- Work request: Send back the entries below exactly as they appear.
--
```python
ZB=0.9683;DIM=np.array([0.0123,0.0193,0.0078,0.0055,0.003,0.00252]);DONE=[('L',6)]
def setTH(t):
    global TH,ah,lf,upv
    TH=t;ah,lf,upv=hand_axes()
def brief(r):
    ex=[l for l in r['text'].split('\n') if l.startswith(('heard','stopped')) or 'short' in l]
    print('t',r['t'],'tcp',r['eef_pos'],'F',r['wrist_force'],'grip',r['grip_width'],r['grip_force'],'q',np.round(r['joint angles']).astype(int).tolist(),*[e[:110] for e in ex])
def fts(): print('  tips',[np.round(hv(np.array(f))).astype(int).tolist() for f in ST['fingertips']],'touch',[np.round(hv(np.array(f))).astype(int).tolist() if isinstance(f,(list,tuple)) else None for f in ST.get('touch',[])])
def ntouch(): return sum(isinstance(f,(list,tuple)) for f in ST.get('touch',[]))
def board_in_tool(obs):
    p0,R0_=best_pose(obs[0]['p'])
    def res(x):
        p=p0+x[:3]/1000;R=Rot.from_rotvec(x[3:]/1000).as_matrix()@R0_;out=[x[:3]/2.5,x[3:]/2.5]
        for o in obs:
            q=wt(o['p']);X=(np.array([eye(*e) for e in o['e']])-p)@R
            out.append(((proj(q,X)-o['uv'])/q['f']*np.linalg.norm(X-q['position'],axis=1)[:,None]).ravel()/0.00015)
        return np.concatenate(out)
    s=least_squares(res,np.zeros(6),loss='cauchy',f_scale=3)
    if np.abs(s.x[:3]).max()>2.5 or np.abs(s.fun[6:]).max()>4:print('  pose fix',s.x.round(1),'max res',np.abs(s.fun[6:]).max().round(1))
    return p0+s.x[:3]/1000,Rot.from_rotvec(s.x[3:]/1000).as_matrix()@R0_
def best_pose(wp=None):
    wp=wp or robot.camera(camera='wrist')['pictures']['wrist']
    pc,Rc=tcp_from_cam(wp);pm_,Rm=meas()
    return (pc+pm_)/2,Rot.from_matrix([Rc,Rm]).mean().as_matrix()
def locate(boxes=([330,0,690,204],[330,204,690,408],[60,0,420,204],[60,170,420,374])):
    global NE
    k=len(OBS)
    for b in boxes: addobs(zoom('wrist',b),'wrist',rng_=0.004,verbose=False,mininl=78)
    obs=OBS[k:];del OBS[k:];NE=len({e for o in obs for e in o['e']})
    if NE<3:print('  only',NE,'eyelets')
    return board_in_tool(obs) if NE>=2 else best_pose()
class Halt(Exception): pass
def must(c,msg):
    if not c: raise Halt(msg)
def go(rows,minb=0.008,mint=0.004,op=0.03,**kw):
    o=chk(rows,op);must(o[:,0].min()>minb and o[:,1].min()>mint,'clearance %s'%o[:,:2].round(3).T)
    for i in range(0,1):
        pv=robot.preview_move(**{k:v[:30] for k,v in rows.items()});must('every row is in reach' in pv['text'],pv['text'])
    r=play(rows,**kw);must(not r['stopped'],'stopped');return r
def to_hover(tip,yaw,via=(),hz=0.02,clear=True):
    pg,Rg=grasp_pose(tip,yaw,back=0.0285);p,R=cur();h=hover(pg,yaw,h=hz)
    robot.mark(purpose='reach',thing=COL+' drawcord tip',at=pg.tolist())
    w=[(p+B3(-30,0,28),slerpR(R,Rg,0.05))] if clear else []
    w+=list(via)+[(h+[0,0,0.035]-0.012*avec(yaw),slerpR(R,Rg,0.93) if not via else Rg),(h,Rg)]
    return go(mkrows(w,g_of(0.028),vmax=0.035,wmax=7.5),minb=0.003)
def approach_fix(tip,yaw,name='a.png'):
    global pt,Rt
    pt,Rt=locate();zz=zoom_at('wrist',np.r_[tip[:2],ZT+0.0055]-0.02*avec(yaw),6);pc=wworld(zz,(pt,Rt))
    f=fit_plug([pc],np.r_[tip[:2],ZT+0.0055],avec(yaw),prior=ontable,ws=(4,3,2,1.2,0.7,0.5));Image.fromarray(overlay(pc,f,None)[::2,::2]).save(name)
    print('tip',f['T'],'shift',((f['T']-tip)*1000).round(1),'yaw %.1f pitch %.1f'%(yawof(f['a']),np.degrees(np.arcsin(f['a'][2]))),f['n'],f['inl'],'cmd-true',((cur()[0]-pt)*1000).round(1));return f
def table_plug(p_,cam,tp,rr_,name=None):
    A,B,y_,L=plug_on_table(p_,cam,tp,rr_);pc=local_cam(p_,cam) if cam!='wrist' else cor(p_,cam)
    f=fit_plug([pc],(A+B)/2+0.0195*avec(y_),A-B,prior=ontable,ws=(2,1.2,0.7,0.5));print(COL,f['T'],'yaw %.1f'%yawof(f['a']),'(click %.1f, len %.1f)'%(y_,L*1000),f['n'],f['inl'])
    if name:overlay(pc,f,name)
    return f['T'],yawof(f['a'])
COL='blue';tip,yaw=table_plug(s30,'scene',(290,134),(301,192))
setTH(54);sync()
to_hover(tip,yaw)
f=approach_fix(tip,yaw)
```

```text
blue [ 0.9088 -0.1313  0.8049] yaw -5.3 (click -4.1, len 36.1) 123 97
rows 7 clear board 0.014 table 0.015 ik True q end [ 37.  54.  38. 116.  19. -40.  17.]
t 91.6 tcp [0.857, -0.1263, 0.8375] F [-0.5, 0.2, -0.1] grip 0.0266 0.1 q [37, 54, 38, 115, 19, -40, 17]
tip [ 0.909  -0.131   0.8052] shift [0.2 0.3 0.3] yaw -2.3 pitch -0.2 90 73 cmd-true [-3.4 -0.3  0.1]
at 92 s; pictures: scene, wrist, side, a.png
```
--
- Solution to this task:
```python
ZB=0.9683;DIM=np.array([0.0123,0.0193,0.0078,0.0055,0.003,0.00252]);DONE=[('L',6)]
def setTH(t):
    global TH,ah,lf,upv
    TH=t;ah,lf,upv=hand_axes()
def brief(r):
    ex=[l for l in r['text'].split('\n') if l.startswith(('heard','stopped')) or 'short' in l]
    print('t',r['t'],'tcp',r['eef_pos'],'F',r['wrist_force'],'grip',r['grip_width'],r['grip_force'],'q',np.round(r['joint angles']).astype(int).tolist(),*[e[:110] for e in ex])
def fts(): print('  tips',[np.round(hv(np.array(f))).astype(int).tolist() for f in ST['fingertips']],'touch',[np.round(hv(np.array(f))).astype(int).tolist() if isinstance(f,(list,tuple)) else None for f in ST.get('touch',[])])
def ntouch(): return sum(isinstance(f,(list,tuple)) for f in ST.get('touch',[]))
def board_in_tool(obs):
    p0,R0_=best_pose(obs[0]['p'])
    def res(x):
        p=p0+x[:3]/1000;R=Rot.from_rotvec(x[3:]/1000).as_matrix()@R0_;out=[x[:3]/2.5,x[3:]/2.5]
        for o in obs:
            q=wt(o['p']);X=(np.array([eye(*e) for e in o['e']])-p)@R
            out.append(((proj(q,X)-o['uv'])/q['f']*np.linalg.norm(X-q['position'],axis=1)[:,None]).ravel()/0.00015)
        return np.concatenate(out)
    s=least_squares(res,np.zeros(6),loss='cauchy',f_scale=3)
    if np.abs(s.x[:3]).max()>2.5 or np.abs(s.fun[6:]).max()>4:print('  pose fix',s.x.round(1),'max res',np.abs(s.fun[6:]).max().round(1))
    return p0+s.x[:3]/1000,Rot.from_rotvec(s.x[3:]/1000).as_matrix()@R0_
def best_pose(wp=None):
    wp=wp or robot.camera(camera='wrist')['pictures']['wrist']
    pc,Rc=tcp_from_cam(wp);pm_,Rm=meas()
    return (pc+pm_)/2,Rot.from_matrix([Rc,Rm]).mean().as_matrix()
def locate(boxes=([330,0,690,204],[330,204,690,408],[60,0,420,204],[60,170,420,374])):
    global NE
    k=len(OBS)
    for b in boxes: addobs(zoom('wrist',b),'wrist',rng_=0.004,verbose=False,mininl=78)
    obs=OBS[k:];del OBS[k:];NE=len({e for o in obs for e in o['e']})
    if NE<3:print('  only',NE,'eyelets')
    return board_in_tool(obs) if NE>=2 else best_pose()
class Halt(Exception): pass
def must(c,msg):
    if not c: raise Halt(msg)
def go(rows,minb=0.008,mint=0.004,op=0.03,**kw):
    o=chk(rows,op);must(o[:,0].min()>minb and o[:,1].min()>mint,'clearance %s'%o[:,:2].round(3).T)
    for i in range(0,1):
        pv=robot.preview_move(**{k:v[:30] for k,v in rows.items()});must('every row is in reach' in pv['text'],pv['text'])
    r=play(rows,**kw);must(not r['stopped'],'stopped');return r
def to_hover(tip,yaw,via=(),hz=0.02,clear=True):
    pg,Rg=grasp_pose(tip,yaw,back=0.0285);p,R=cur();h=hover(pg,yaw,h=hz)
    robot.mark(purpose='reach',thing=COL+' drawcord tip',at=pg.tolist())
    w=[(p+B3(-30,0,28),slerpR(R,Rg,0.05))] if clear else []
    w+=list(via)+[(h+[0,0,0.035]-0.012*avec(yaw),slerpR(R,Rg,0.93) if not via else Rg),(h,Rg)]
    return go(mkrows(w,g_of(0.028),vmax=0.035,wmax=7.5),minb=0.003)
def approach_fix(tip,yaw,name='a.png'):
    global pt,Rt
    pt,Rt=locate();zz=zoom_at('wrist',np.r_[tip[:2],ZT+0.0055]-0.02*avec(yaw),6);pc=wworld(zz,(pt,Rt))
    f=fit_plug([pc],np.r_[tip[:2],ZT+0.0055],avec(yaw),prior=ontable,ws=(4,3,2,1.2,0.7,0.5));Image.fromarray(overlay(pc,f,None)[::2,::2]).save(name)
    print('tip',f['T'],'shift',((f['T']-tip)*1000).round(1),'yaw %.1f pitch %.1f'%(yawof(f['a']),np.degrees(np.arcsin(f['a'][2]))),f['n'],f['inl'],'cmd-true',((cur()[0]-pt)*1000).round(1));return f
def table_plug(p_,cam,tp,rr_,name=None):
    A,B,y_,L=plug_on_table(p_,cam,tp,rr_);pc=local_cam(p_,cam) if cam!='wrist' else cor(p_,cam)
    f=fit_plug([pc],(A+B)/2+0.0195*avec(y_),A-B,prior=ontable,ws=(2,1.2,0.7,0.5));print(COL,f['T'],'yaw %.1f'%yawof(f['a']),'(click %.1f, len %.1f)'%(y_,L*1000),f['n'],f['inl'])
    if name:overlay(pc,f,name)
    return f['T'],yawof(f['a'])
COL='blue';tip,yaw=table_plug(s30,'scene',(290,134),(301,192))
setTH(54);sync()
to_hover(tip,yaw)
f=approach_fix(tip,yaw)
```

```text
blue [ 0.9088 -0.1313  0.8049] yaw -5.3 (click -4.1, len 36.1) 123 97
rows 7 clear board 0.014 table 0.015 ik True q end [ 37.  54.  38. 116.  19. -40.  17.]
t 91.6 tcp [0.857, -0.1263, 0.8375] F [-0.5, 0.2, -0.1] grip 0.0266 0.1 q [37, 54, 38, 115, 19, -40, 17]
tip [ 0.909  -0.131   0.8052] shift [0.2 0.3 0.3] yaw -2.3 pitch -0.2 90 73 cmd-true [-3.4 -0.3  0.1]
at 92 s; pictures: scene, wrist, side, a.png
```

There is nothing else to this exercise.